La tranquilidad de una jornada deportiva en el sector Las Jacautas, ubicado en el cantón Montecristi, se transformó en una escena de horror la noche del viernes 15 de mayo. Lo que inició como un encuentro amistoso de vóley entre conocidos y amigos terminó en una tragedia que ha dejado un saldo de cinco personas fallecidas y cinco heridas, sacudiendo a la comunidad local y evidenciando la fragilidad de la seguridad en la zona.
El hecho violento se registró aproximadamente a las 22:00 horas. Según los reportes recabados, el grupo de personas que se encontraba participando y asistiendo al encuentro deportivo fue sorprendido por un grupo de sujetos armados. Los atacantes, que portaban fusiles, irrumpieron de manera violenta en las instalaciones de la cancha, abriendo fuego de forma indiscriminada contra los presentes. La ráfaga de disparos generó momentos de pánico y desesperación absoluta entre los asistentes, quienes, en medio de los gritos y el caos, intentaron buscar refugio y ponerse a salvo para evitar ser alcanzados por las balas.
El impacto del atentado fue devastador. Al cesar los disparos, se pudo constatar la magnitud de la tragedia. Una de las víctimas perdió la vida instantáneamente, quedando su cuerpo tendido sobre una banqueta situada junto a la cancha. Otra de las personas fallecidas fue hallada en medio de una zanja, reflejando los intentos desesperados por escapar del fuego cruzado. En el lugar, familiares y moradores del sector protagonizaron escenas desgarradoras al confirmar que varios de sus seres queridos habían sido asesinados en el sitio.
Entre los sobrevivientes del ataque se encuentran cinco personas heridas, entre ellas un menor de edad, cuya identidad y estado de salud han generado especial preocupación. Ante la urgencia de la situación y la gravedad de las lesiones, los heridos fueron trasladados de manera inmediata en una camioneta doble cabina hacia el hospital del Seguro Social de Manta. A pesar de los esfuerzos del personal médico para estabilizar a los pacientes, la gravedad de las heridas resultó fatal para tres de ellos, quienes fallecieron horas después de su ingreso al centro hospitalario, elevando la cifra total de víctimas mortales a cinco.

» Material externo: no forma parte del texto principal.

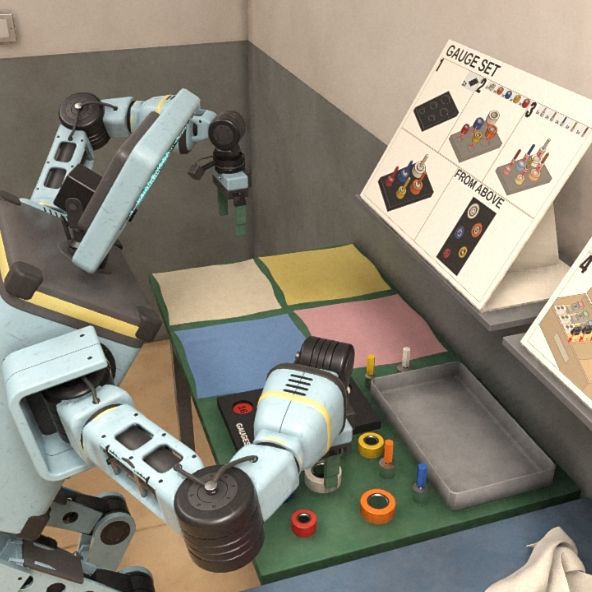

La Policía Nacional, tras realizar las primeras inspecciones y el levantamiento de los cuerpos, reveló que las personas fallecidas tenían edades comprendidas entre los 21 y 57 años. Este rango etario evidencia que el ataque afectó a personas en diversas etapas de su vida, desde jóvenes adultos hasta personas de mediana edad.
Información preliminar obtenida por las autoridades indica que el grupo de personas reunidas en la cancha no procedía únicamente del sector Las Jacautas. Algunos de los heridos y fallecidos habían viajado desde las localidades de Ligüiqui, en Manta, y San José de Montecristi, con el propósito de asistir a una reunión social entre amigos, lo que convierte el encuentro deportivo en una trampa mortal para quienes se habían desplazado desde otros puntos para compartir.
Actualmente, la Policía Nacional mantiene abiertas las investigaciones pertinentes para esclarecer los móviles del crimen. Los agentes trabajan para determinar si el atentado fue un ataque dirigido contra una persona en específico que se encontraba en el lugar o si, por el contrario, los atacantes actuaron de manera indiscriminada contra cualquier persona presente en la cancha al momento de la irrupción.
En cuanto a los procedimientos legales y forenses, los cuerpos de las víctimas fueron trasladados al centro forense de Manta. En estas instalaciones se llevarán a cabo las autopsias correspondientes, paso indispensable antes de que los restos sean entregados formalmente a sus familiares para que puedan proceder con las honras fúnebres.
Este nuevo y sangriento episodio de violencia ocurre en un contexto crítico para la provincia de Manabí. El atentado se produce mientras rige un estado de excepción y se aplican medidas de toque de queda en diversos sectores de la provincia, implementadas precisamente para combatir la criminalidad y garantizar la seguridad ciudadana, aunque hechos como el de Las Jacautas demuestran la persistencia de la inseguridad en la región.